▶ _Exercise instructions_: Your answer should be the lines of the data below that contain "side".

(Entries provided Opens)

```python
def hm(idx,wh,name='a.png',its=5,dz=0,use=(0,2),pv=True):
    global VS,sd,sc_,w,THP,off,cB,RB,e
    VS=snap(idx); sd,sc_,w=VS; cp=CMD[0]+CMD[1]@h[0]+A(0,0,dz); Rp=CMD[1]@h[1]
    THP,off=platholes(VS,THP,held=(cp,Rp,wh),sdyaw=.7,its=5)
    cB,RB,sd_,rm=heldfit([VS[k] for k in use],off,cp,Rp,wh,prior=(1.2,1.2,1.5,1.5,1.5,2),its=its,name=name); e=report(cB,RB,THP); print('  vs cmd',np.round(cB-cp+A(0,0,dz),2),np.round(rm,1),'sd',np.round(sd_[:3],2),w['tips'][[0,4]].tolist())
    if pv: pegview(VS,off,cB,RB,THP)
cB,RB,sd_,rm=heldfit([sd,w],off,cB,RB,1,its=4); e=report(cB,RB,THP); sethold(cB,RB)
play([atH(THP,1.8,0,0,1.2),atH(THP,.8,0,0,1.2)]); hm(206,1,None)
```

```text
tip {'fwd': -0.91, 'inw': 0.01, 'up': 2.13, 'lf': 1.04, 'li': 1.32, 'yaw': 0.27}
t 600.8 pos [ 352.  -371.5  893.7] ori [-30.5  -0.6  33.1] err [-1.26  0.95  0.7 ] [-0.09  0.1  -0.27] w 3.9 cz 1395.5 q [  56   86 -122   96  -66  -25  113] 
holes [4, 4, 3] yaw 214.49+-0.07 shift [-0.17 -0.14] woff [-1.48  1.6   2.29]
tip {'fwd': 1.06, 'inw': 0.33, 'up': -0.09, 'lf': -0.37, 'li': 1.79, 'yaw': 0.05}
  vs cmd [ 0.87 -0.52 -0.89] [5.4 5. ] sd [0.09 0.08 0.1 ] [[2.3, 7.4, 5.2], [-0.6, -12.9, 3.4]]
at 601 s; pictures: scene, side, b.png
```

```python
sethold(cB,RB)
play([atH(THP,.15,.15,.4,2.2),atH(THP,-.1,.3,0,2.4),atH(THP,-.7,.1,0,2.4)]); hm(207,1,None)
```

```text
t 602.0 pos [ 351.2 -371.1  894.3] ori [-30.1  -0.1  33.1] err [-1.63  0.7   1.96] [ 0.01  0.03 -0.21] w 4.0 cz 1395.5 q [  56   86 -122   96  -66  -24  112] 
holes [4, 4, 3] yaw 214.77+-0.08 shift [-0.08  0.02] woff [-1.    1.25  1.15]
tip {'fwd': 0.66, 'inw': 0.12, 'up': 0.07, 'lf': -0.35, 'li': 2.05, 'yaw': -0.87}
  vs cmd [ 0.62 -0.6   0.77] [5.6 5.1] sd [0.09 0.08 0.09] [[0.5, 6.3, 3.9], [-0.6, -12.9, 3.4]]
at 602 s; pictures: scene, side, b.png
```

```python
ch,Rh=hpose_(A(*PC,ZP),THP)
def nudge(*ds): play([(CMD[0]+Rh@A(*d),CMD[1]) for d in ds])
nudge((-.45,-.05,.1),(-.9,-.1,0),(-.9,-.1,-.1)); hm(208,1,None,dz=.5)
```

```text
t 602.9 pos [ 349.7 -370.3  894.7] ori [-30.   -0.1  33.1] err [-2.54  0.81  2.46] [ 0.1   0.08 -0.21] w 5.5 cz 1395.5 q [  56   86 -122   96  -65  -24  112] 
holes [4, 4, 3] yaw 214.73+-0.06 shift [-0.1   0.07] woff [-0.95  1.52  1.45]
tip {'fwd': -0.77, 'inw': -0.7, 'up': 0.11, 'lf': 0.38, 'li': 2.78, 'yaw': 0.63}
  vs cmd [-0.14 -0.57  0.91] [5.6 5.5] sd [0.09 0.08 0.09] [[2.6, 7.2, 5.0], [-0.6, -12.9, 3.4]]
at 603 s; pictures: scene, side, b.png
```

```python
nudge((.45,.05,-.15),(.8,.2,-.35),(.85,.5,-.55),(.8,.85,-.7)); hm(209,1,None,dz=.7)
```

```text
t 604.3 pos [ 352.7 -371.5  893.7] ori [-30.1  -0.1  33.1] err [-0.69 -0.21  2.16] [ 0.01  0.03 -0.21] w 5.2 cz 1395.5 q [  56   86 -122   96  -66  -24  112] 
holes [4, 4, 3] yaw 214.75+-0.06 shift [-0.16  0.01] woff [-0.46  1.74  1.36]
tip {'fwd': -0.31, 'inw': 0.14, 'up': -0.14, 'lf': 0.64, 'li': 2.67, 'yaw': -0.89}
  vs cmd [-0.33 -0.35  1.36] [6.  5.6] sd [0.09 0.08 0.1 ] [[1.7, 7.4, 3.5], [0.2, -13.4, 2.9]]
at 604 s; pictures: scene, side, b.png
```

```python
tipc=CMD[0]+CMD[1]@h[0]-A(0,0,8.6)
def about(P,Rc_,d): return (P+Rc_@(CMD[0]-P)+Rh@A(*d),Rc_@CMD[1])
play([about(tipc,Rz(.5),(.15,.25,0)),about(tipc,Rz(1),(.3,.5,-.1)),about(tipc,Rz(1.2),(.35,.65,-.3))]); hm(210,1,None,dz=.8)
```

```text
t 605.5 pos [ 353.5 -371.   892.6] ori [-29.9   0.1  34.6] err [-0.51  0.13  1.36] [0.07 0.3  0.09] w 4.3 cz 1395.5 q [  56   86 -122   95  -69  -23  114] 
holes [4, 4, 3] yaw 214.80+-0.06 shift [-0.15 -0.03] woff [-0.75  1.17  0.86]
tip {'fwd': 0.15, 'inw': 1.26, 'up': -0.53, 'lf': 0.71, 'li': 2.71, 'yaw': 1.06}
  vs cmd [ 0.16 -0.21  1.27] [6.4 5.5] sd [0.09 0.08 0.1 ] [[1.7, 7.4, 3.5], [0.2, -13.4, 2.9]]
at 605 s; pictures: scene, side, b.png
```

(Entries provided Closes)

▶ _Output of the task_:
at 601 s; pictures: scene, side, b.png
at 602 s; pictures: scene, side, b.png
at 603 s; pictures: scene, side, b.png
at 604 s; pictures: scene, side, b.png
at 605 s; pictures: scene, side, b.png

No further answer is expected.